Fiat, obbligatorio obbedire al mercato

Non sembrano esservi alternative: se Termini non è competitivo allora non si può proseguire in condizioni economiche sostenibili la produzione di veicoli

È poco probabile che governo e sindacati riescano a convincere Fiat a salvare lo stabilimento di Termini Imerese o qualche grande operatore estero a intervenire. Marchionne ha già fatto capire che il destino dell'impianto siciliano non è più un problema del Lingotto. Ieri gli indiani di Tata, che pure hanno intensi rapporti d'affari con il gruppo torinese, hanno smentito ogni interesse. Nei giorni scorsi si erano già pronunciati i cinesi di Chery. Una verità emerge ormai in maniera evidente. Il futuro di Termini Imerese obbligato dalla concorrenza internazionale, dovrà obbedire al mercato prima che ai governi. E sarà bene che tutti lo ricordino mentre si discute di possibili vie d'uscita.
Gli stati, e tra questi l'Italia, possono attuare politiche industriali entro il recinto dei loro confini. Ma il mercato dell'auto, che era già globalizzato e lo sarà ancora di più dopo lo crisi, non ha nessuna intenzione di permettere alle imprese, in competizione serrata, di sottostare alle direttive industriali dei governi.
Non sembrano esservi alternative: se Termini Imerese non è competitivo, dato che ogni auto prodotta ne esce gravata da mille euro in più di costi, e questa assenza di competitività non sembra reversibile, allora non si può proseguire in condizioni economiche sostenibili la produzione di veicoli. Se si vuol salvare Termini bisogna partire da qui. Ogni altra considerazione è solo perdita di tempo.
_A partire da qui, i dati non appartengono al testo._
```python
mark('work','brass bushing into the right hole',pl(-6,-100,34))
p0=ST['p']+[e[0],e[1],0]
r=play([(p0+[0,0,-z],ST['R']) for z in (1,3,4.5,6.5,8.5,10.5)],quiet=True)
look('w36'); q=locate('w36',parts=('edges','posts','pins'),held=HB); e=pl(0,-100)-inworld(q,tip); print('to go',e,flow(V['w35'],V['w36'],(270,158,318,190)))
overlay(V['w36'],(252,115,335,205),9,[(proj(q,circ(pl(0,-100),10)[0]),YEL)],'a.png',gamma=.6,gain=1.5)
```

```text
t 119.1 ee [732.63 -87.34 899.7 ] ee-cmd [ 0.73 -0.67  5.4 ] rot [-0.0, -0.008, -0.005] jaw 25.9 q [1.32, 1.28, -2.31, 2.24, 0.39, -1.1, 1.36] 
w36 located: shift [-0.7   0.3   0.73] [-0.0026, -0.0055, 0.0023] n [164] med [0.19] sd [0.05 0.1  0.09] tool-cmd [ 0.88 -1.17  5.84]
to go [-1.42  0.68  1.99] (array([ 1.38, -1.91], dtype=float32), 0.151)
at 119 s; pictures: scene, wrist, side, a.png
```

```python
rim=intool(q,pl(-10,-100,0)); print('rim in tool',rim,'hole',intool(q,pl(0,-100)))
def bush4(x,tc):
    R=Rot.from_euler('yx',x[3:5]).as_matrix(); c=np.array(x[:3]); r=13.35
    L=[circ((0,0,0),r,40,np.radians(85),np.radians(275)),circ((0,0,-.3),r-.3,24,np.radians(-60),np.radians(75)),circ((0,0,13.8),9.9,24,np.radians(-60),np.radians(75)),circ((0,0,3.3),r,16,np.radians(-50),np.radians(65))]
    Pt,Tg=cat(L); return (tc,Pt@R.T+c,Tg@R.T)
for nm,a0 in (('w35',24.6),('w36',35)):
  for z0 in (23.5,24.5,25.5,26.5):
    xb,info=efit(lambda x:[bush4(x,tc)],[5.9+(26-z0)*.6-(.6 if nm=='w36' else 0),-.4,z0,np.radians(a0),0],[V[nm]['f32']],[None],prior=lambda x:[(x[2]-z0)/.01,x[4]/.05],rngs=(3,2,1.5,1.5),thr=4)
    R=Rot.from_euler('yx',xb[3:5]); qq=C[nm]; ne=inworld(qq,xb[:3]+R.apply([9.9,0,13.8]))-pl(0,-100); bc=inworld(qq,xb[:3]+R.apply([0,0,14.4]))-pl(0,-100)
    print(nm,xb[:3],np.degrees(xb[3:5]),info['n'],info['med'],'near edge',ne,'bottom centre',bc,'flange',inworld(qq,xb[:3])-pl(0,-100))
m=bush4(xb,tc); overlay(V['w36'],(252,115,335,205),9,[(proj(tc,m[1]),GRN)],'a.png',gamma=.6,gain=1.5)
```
In altri tempi, in particolare sino alla fine degli anni '70, il governo aveva potenti strumenti di persuasione economica. Per esempio gli incentivi finanziari diretti alla localizzazione in aree a minore sviluppo o le svalutazioni competitive, allora tanto di moda. Oggi i governi, vincolati dalla moneta unica e dall'antitrust europeo, possono mettere sul piatto solo incentivi ai consumatori, finalizzati alla sostituzione di veicoli vecchi e inquinanti. Sono poi i consumatori a scegliere a quali marche affidarsi.
Gli incentivi italiani alla rottamazione del 2009 hanno salvato il mercato dell’auto. L'anno si è chiuso sugli stessi livelli del precedente, e cioè con poco più di 2,1 milioni di immatricolazioni. L'intervento pubblico ha generato grandi cambiamenti nella composizione della domanda favorendo le prime due fasce di veicoli, cioè utilitarie e superutilitarie, e motorizzazioni alternative alle tradizionali diesel e benzina.
Questo è il quadro. Questo è il futuro. Su questi elementi bisognerà lavorare. Evitando la scorciatoia di contributi pubblici che, probabilmente, non passerebbero l'esame della Ue. Sicuramente non favorirebbero la costruzione di posti di lavoro stabile. Salvare la fabbrica è una priorità: ma a farlo non saranno i trucchetti della politica, né gli scioperi. Tanto meno i sindacati.